One thing you could try is to keyframe the wind to 0 for the segment you've already rendered, and see if that speeds up getting to the segement you want to render.
I guess you'll want to check what (if any) continuity glitch this gives, if there is one you could try letting the wind start a little before the first frame of the rendered segment.

It's possible that a similar trick would work with the clouds.
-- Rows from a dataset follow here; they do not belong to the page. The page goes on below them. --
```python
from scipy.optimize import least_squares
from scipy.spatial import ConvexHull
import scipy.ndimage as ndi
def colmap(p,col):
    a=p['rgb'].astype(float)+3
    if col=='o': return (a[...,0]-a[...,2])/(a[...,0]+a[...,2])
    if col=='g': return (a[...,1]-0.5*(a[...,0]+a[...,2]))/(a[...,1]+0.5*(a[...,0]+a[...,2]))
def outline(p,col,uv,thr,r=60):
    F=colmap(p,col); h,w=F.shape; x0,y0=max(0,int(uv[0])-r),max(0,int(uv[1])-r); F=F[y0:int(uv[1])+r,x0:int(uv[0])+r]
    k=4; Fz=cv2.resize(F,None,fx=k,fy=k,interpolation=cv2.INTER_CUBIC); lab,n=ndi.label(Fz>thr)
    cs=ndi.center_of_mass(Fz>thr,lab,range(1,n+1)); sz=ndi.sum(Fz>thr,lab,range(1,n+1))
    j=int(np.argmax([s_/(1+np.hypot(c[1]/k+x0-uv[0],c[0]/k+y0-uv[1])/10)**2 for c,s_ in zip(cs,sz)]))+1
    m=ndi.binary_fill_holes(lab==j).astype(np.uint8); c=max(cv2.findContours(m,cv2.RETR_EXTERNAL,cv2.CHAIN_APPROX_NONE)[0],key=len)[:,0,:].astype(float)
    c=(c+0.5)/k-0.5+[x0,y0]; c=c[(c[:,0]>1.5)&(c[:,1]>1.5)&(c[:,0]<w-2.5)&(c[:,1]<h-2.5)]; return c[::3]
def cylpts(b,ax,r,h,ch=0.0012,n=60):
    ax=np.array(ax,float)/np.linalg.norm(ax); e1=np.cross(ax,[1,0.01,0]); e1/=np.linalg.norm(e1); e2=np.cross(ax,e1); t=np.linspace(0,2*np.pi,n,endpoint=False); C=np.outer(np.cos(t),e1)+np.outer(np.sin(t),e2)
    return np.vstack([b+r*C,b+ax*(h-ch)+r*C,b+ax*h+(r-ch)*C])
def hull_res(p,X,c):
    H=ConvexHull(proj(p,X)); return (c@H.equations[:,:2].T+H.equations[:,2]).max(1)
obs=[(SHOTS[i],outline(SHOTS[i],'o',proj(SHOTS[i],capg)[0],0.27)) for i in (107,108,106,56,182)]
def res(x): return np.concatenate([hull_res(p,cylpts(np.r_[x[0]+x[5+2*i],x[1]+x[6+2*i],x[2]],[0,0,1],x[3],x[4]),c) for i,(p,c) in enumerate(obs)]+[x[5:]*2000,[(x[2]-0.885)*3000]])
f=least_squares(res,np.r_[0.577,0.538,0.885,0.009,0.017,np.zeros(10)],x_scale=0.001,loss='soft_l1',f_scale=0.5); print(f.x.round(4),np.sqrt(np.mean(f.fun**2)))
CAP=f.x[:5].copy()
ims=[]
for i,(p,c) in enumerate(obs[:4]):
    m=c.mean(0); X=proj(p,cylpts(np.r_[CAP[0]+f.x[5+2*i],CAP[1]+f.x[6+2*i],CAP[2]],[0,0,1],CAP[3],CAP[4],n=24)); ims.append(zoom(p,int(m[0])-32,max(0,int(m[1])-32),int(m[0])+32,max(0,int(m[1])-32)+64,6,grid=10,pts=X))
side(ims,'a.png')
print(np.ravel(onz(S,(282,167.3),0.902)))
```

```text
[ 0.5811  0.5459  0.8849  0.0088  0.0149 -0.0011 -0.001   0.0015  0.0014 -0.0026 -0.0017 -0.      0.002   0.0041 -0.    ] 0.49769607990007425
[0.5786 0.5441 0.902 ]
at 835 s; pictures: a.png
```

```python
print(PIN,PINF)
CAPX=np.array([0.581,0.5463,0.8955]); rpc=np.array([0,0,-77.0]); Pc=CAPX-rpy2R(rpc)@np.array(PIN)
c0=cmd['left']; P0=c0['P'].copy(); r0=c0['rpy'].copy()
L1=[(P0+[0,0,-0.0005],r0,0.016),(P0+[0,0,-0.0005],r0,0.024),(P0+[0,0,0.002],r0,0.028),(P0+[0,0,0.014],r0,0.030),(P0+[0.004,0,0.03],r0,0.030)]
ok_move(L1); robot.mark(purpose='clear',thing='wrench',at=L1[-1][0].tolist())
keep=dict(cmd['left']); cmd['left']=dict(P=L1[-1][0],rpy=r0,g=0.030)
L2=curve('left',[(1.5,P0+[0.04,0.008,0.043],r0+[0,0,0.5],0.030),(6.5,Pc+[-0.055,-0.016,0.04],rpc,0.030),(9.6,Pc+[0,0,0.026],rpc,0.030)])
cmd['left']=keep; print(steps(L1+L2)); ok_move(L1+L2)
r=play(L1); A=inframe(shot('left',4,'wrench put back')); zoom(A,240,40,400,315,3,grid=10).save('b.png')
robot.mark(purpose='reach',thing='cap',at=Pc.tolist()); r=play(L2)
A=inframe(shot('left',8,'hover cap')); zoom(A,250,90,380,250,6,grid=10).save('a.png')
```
claudej ( ) posted Fri, 19 June 2009 at 3:50 AM

Quote - One thing you could try is to keyframe the wind to 0 for the segment you've already rendered, 

How do I keyframe the wind? I thought that the setting in the atmosphere editor was for the whole scene.

macMini i7, Mac OS 10.9.1, Vue 11, Poser Pro 2014,Cinema 4d Stu Bndle R11.5 and R15 demo
Free stuff and Gallery : http://www.claude3D.com


nruddock ( ) posted Sat, 20 June 2009 at 11:38 AM

Quote - > Quote - One thing you could try is to keyframe the wind to 0 for the segment you've already rendered, 

How do I keyframe the wind? I thought that the setting in the atmosphere editor was for the whole scene.

AFAIK, if you change the wind settings at a non-zero time, you get asked if you want to animate the Atmosphere and then you'll see an Atmosphere row in the timeline.